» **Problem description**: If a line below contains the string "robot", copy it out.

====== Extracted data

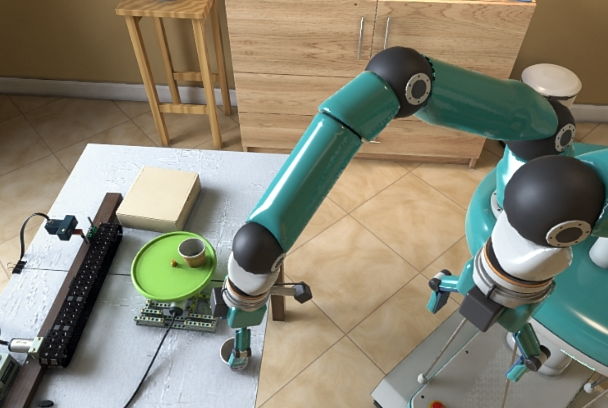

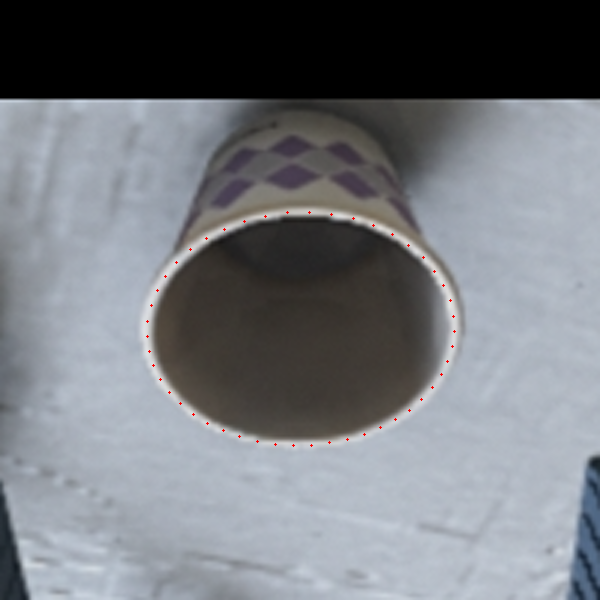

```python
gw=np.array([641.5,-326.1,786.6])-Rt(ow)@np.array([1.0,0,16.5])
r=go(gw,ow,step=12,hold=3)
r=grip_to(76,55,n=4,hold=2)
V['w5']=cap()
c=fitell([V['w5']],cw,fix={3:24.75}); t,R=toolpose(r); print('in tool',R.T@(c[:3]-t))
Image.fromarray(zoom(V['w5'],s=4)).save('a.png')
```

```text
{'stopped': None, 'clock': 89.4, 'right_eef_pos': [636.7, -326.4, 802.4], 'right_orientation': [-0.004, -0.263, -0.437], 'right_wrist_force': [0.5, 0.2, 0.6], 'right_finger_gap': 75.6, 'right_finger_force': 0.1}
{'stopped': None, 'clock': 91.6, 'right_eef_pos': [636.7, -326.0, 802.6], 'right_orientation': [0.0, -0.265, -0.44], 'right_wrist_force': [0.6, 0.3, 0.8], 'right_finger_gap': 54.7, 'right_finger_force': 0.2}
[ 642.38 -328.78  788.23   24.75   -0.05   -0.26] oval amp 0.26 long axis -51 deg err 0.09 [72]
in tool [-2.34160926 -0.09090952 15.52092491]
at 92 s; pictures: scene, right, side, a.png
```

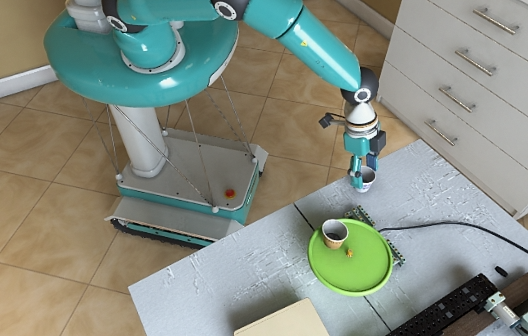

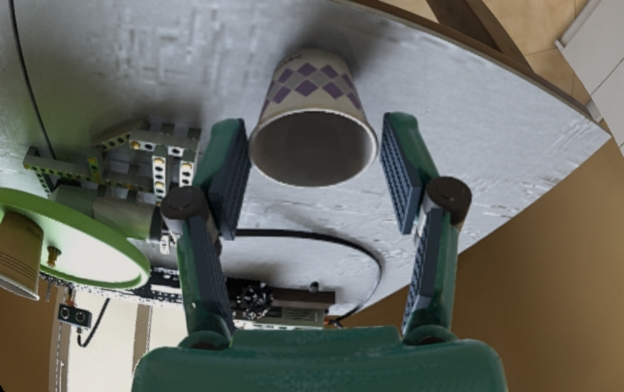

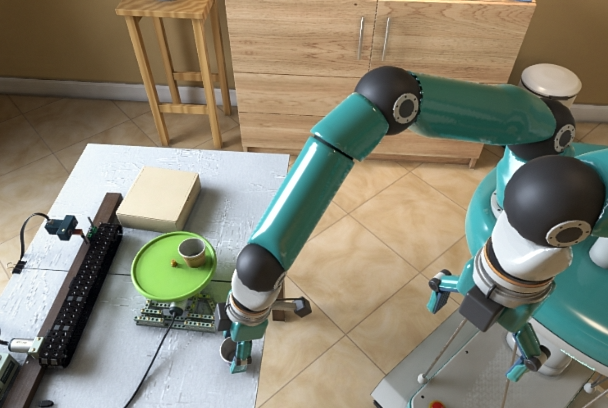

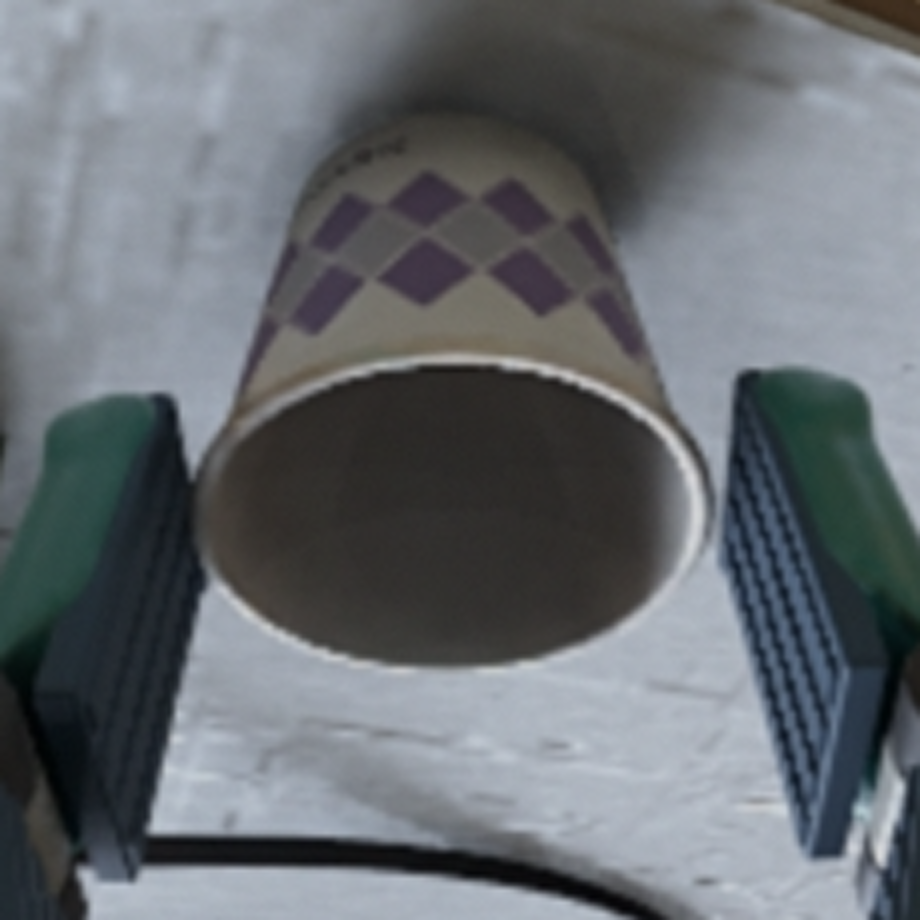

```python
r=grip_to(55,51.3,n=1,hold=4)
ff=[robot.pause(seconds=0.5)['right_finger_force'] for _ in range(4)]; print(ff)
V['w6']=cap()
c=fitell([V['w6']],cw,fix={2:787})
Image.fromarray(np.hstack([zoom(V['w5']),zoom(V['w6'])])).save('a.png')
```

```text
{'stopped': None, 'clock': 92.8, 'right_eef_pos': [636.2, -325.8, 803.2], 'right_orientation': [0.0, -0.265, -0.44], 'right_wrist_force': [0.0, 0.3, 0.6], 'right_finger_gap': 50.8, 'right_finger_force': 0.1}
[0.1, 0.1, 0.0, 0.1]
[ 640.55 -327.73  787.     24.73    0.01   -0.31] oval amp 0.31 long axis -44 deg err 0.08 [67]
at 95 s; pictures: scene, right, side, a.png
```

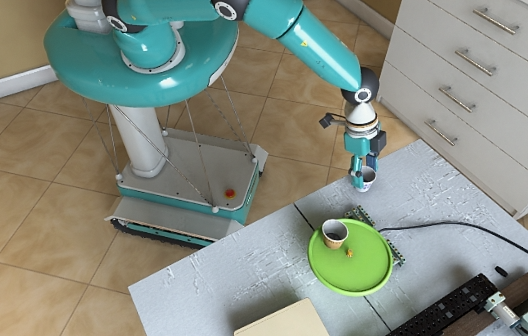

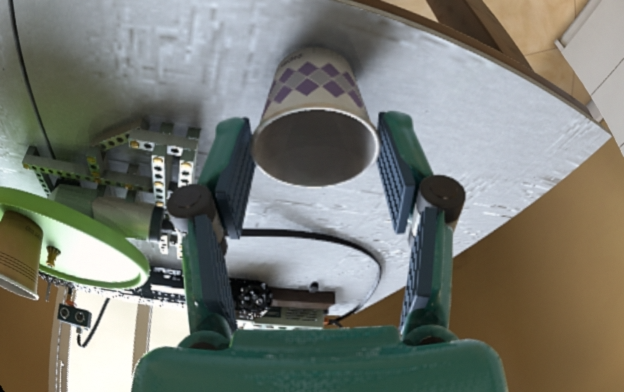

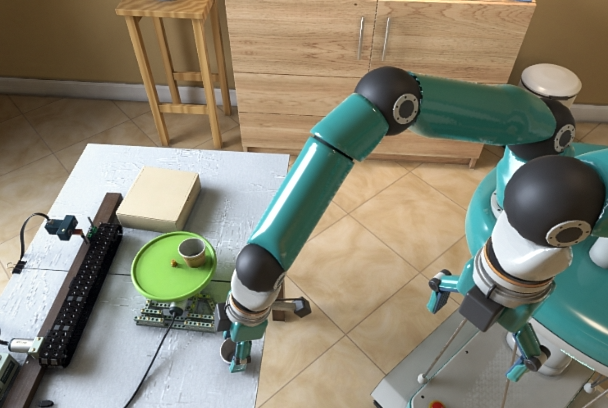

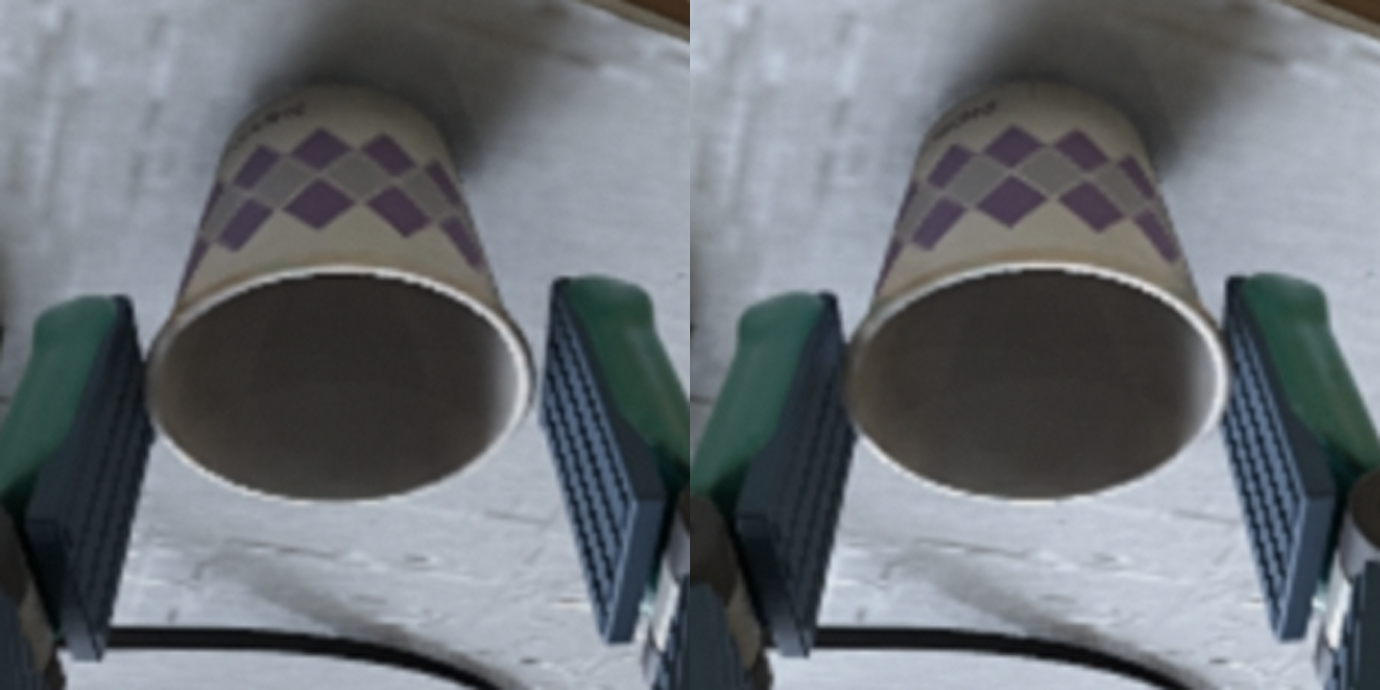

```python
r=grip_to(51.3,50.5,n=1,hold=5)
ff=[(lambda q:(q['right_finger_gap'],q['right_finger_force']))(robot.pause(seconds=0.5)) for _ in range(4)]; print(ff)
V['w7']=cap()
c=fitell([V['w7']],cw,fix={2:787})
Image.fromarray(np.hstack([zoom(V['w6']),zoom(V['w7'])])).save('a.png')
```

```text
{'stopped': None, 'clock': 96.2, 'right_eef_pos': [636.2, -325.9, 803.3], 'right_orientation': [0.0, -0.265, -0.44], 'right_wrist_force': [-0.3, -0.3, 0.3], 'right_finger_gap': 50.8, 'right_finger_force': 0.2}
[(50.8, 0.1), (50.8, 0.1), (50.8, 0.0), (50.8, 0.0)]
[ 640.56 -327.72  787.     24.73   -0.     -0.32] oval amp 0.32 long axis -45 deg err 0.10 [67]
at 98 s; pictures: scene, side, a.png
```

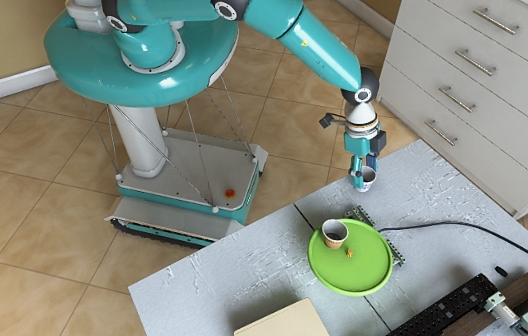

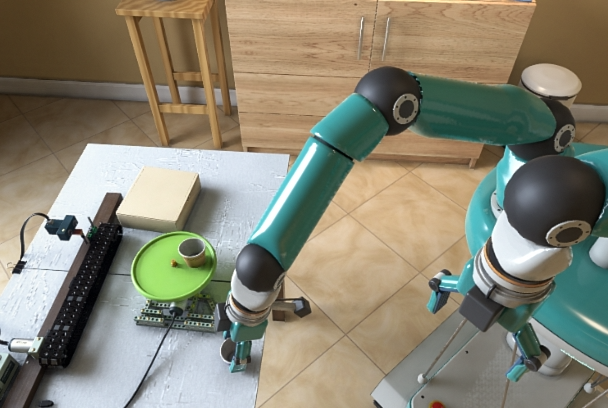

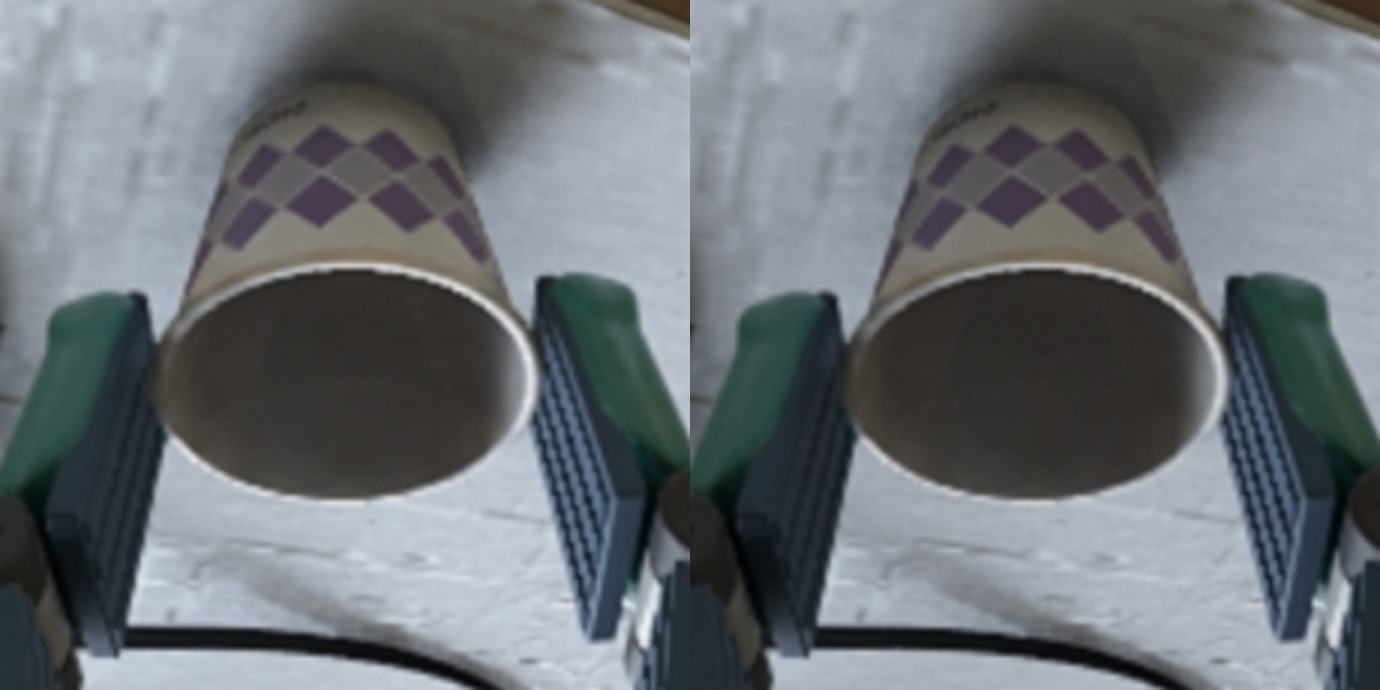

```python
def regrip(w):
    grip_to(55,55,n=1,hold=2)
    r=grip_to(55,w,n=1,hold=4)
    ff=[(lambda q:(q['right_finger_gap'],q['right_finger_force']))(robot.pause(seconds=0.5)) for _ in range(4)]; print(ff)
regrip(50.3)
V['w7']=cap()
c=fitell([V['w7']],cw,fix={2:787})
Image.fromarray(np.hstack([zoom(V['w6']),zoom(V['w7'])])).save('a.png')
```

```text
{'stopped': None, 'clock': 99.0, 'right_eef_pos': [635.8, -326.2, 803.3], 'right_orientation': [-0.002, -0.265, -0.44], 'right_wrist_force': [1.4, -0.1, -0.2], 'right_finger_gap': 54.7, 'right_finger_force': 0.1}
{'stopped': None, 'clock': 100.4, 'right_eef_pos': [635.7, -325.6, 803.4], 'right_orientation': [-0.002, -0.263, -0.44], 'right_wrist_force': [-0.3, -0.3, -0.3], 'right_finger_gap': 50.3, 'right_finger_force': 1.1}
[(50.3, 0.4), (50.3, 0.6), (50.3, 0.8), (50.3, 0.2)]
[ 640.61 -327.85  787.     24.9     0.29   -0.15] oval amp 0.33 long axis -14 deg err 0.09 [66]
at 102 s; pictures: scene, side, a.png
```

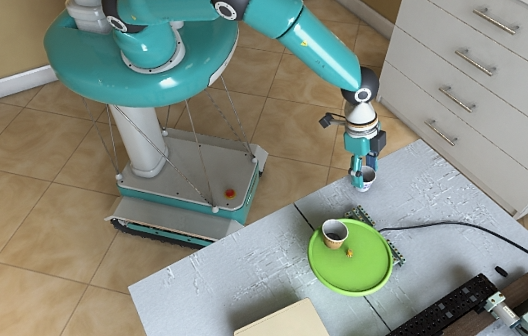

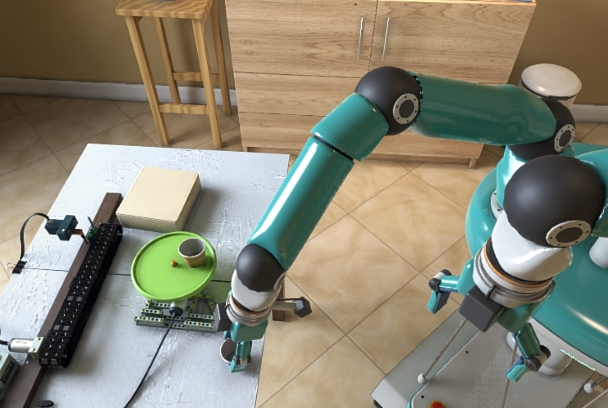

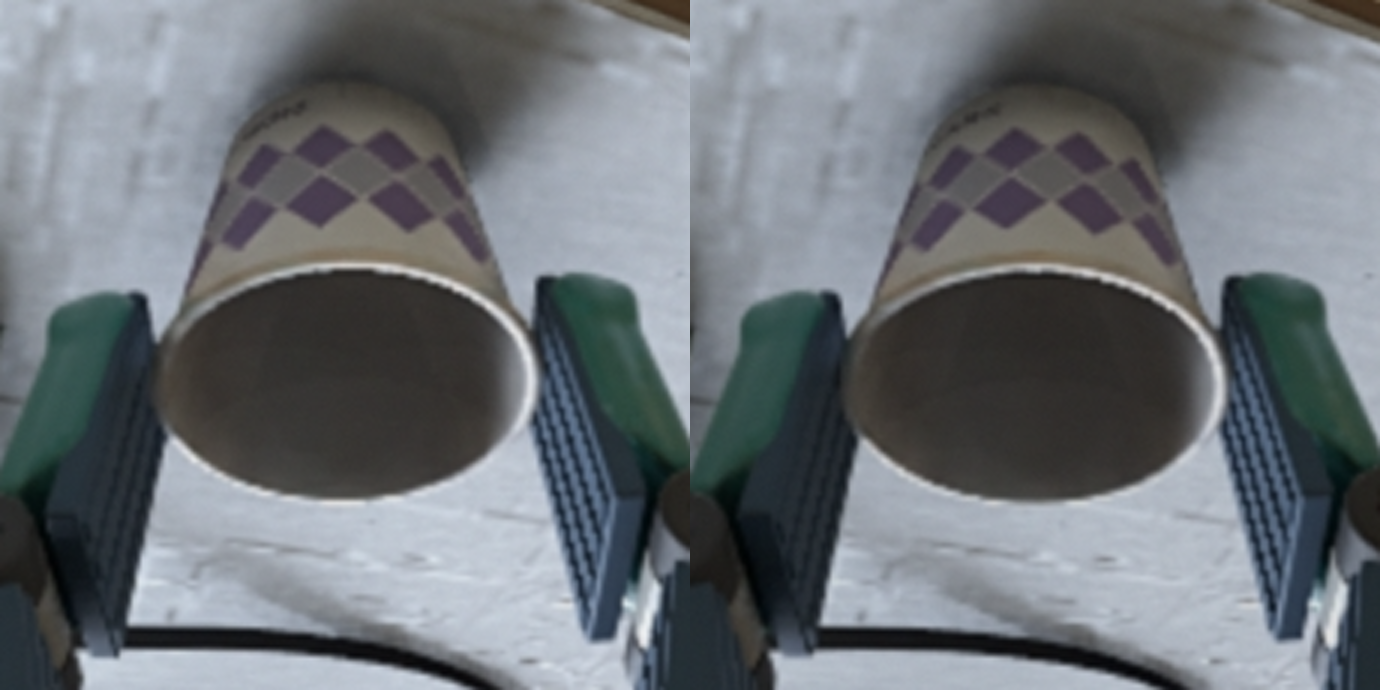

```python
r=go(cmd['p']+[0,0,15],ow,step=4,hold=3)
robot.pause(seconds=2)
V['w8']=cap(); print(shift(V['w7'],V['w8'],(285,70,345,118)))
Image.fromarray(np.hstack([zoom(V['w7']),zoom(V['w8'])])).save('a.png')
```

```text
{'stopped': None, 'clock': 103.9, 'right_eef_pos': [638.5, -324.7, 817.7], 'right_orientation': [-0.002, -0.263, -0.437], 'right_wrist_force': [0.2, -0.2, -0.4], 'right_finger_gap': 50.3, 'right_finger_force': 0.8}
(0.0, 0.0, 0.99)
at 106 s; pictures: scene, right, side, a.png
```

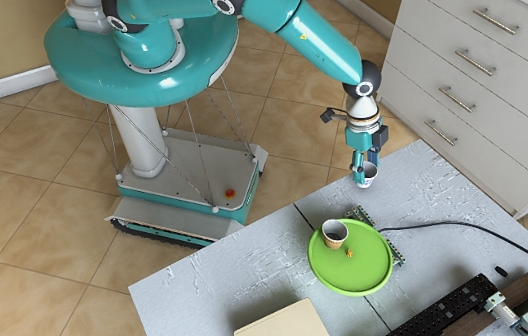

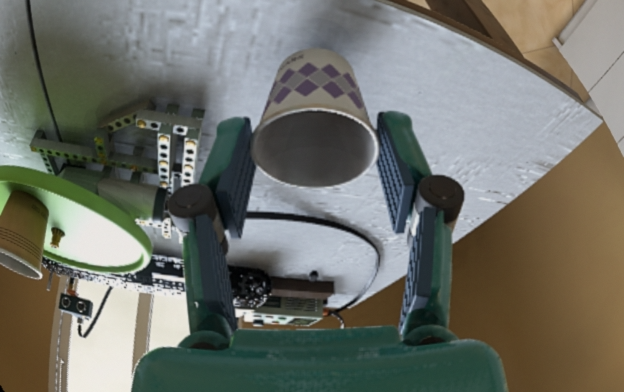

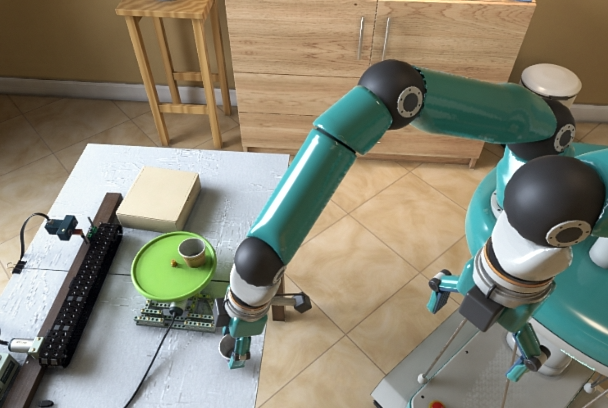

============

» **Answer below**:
ff=[robot.pause(seconds=0.5)['right_finger_force'] for _ in range(4)]; print(ff)
ff=[(lambda q:(q['right_finger_gap'],q['right_finger_force']))(robot.pause(seconds=0.5)) for _ in range(4)]; print(ff)
    ff=[(lambda q:(q['right_finger_gap'],q['right_finger_force']))(robot.pause(seconds=0.5)) for _ in range(4)]; print(ff)
robot.pause(seconds=2)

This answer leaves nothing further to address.